Former International Road Racer, MotoGP Engineer, Elite Trainer and Moto Journo Mark McVeigh shares his unique insight into the world of MotoGP.

Behind the scenes, MotoGP Engineers are continually refining and modifying their state of the art 2-wheeled missiles.

It’s only when you can’t hide those design revisions that the Journo tongues start wagging.

Chassis flex, for example, is in the spotlight again recently with an updated swingarm on Marc Marquez machine clearly visible from Le Mans.

Designed to close the gap on Yamaha with improved tyre edge grip, acceleration, and corner entry, Honda have reduced stiffness and thus increased the flex of the swingarm on the RCV213V.

Comparing the swingarms above its looks like HRC have simply cut a hole in the right hand side of the swingarm to increase flex, however there’s a bit more to it.

So how does this one modification improve so many aspects of the bikes performance?

Well let’s start by explaining some of this Engineering terminology.


Flex is the chassis ability to absorb force, bend in different directions and return to its original position.

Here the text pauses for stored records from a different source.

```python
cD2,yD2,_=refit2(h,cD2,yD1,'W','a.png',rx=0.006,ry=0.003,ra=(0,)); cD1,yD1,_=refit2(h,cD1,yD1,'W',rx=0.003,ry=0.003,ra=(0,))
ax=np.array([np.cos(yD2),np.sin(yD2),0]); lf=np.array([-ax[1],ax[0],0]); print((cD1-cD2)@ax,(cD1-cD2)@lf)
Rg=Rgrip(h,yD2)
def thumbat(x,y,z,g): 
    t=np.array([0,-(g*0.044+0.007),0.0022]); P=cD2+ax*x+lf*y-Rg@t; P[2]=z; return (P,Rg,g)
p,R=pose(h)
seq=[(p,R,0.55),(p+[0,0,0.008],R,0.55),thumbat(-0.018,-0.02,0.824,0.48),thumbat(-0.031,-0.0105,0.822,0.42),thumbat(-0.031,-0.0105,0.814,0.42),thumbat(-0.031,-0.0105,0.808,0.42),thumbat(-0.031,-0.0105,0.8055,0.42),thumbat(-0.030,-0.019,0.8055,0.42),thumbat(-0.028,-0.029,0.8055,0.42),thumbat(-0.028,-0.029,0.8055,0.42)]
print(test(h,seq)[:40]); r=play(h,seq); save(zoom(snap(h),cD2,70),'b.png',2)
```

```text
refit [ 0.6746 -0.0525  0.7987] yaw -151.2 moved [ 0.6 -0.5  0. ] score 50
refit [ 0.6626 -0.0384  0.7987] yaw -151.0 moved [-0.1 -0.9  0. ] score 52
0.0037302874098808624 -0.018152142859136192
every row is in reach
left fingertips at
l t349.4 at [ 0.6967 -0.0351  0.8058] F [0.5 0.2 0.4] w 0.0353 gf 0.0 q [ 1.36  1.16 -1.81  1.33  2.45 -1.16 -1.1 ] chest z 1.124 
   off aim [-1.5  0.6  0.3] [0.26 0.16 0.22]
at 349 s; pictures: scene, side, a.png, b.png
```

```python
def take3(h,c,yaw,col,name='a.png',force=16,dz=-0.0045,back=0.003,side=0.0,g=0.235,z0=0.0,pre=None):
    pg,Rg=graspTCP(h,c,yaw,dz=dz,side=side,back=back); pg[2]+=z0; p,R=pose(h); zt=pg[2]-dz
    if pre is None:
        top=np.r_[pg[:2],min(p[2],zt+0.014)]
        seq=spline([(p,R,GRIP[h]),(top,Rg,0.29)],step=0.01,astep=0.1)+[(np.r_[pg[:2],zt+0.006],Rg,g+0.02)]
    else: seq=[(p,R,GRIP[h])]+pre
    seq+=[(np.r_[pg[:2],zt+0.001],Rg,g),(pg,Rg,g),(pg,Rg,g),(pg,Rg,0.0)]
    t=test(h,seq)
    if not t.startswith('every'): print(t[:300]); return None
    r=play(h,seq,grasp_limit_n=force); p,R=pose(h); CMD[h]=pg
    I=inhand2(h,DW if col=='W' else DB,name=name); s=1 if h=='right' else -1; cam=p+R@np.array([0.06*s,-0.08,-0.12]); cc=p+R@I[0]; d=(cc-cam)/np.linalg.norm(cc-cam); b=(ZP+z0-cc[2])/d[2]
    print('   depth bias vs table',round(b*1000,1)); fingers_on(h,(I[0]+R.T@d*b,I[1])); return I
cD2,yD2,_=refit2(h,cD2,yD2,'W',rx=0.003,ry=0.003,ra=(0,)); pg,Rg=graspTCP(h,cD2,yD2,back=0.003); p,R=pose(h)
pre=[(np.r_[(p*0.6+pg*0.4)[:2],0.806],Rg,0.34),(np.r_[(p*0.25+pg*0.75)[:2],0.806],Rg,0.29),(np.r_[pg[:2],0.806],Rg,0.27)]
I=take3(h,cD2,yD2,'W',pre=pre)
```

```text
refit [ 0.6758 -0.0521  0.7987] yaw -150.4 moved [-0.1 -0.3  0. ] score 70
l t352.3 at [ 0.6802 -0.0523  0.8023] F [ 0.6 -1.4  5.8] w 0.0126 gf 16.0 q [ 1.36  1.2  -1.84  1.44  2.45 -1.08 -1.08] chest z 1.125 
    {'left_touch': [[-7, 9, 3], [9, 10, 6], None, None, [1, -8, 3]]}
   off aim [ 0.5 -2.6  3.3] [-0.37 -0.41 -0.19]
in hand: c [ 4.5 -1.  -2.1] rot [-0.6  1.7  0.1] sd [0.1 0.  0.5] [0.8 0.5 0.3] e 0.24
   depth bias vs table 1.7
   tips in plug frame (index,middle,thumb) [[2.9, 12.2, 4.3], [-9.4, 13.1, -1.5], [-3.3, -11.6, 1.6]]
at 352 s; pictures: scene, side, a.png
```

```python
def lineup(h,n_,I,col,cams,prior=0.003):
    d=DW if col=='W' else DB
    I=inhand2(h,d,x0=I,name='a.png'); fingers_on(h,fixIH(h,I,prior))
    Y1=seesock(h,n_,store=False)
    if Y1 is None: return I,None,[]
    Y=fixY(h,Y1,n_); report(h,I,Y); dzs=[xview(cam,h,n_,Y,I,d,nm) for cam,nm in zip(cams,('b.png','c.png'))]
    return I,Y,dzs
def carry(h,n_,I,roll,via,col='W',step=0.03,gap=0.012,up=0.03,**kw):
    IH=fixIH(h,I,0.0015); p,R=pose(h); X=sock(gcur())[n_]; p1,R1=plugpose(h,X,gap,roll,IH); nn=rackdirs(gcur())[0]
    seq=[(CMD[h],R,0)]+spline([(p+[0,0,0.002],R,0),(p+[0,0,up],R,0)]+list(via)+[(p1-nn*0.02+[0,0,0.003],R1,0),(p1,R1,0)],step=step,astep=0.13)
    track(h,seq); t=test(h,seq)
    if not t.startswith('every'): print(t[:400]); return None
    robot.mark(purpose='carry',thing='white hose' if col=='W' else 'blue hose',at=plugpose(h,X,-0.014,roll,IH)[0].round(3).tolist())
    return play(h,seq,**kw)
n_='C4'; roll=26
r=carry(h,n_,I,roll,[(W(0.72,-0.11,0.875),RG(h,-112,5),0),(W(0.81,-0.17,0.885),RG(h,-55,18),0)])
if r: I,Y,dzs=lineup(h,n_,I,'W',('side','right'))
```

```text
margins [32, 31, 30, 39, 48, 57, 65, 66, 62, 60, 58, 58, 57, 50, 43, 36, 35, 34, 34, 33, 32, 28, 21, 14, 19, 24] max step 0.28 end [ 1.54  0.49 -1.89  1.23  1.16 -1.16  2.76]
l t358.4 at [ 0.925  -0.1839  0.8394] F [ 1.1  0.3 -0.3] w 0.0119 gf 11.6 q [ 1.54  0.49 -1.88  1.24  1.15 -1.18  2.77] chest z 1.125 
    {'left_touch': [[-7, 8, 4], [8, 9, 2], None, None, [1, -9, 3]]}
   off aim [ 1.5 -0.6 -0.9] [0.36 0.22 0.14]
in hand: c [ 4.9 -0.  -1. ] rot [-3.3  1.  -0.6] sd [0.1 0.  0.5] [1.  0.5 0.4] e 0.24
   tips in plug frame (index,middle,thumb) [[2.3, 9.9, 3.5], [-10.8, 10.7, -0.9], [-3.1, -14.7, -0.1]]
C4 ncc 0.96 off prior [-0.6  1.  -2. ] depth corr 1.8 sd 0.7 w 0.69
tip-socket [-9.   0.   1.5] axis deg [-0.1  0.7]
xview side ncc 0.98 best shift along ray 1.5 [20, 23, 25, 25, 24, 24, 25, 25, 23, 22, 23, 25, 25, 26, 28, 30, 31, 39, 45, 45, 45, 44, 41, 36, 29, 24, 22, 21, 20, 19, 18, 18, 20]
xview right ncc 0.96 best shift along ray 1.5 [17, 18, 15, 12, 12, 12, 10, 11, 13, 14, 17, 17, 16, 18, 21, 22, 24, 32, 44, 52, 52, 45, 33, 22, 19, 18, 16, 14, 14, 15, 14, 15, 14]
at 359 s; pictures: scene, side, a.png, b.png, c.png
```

Lateral means sideways, so lateral flex is bending in the side or the bikes vertical plane namely when the bike is cornering on extreme lean angles.

Uncontrolled frame flex whether it be lateral (Sideways), torsional (twisting) or vertical can be thought of as the bike behaving in an elastic state. It has a clear influence on the bikes handling, feeling slow and heavy due to the dynamic geometry changes taking place with trail, wheel alignment, etc.

Chassis Flex

The ideal amount of chassis flex allows an element of lateral flex to absorb the bumps whilst retaining stiffness in torsion so the wheels are in the same plane and to control braking and acceleration forces in the vertical plane.

Stiffness on the other hand is the chassis resistance to deform under loads generated from cornering, acceleration and braking.

Chassis performance comes down to the overall flex, stiffness and strength of the frame, swingarm, forks, engine mounts, triple clamps and other components working together in harmony without creating chatter.

Chassis material and its thickness, internal ribs and how they are welded together all influence stiffness and flex.

Check out the photos of effectively the same swingarms on Haydens (above) and Lavertys (Below) Aspar machines, but with two different seams.

If one of those components’ stiffness changes the overall balance and feel of the bike will change.

Complex Engineering

Motorcycles are also notoriously one of the most complex machines to Engineer. It’s very difficult to change one aspect of the bike independently without affecting other areas of the bike.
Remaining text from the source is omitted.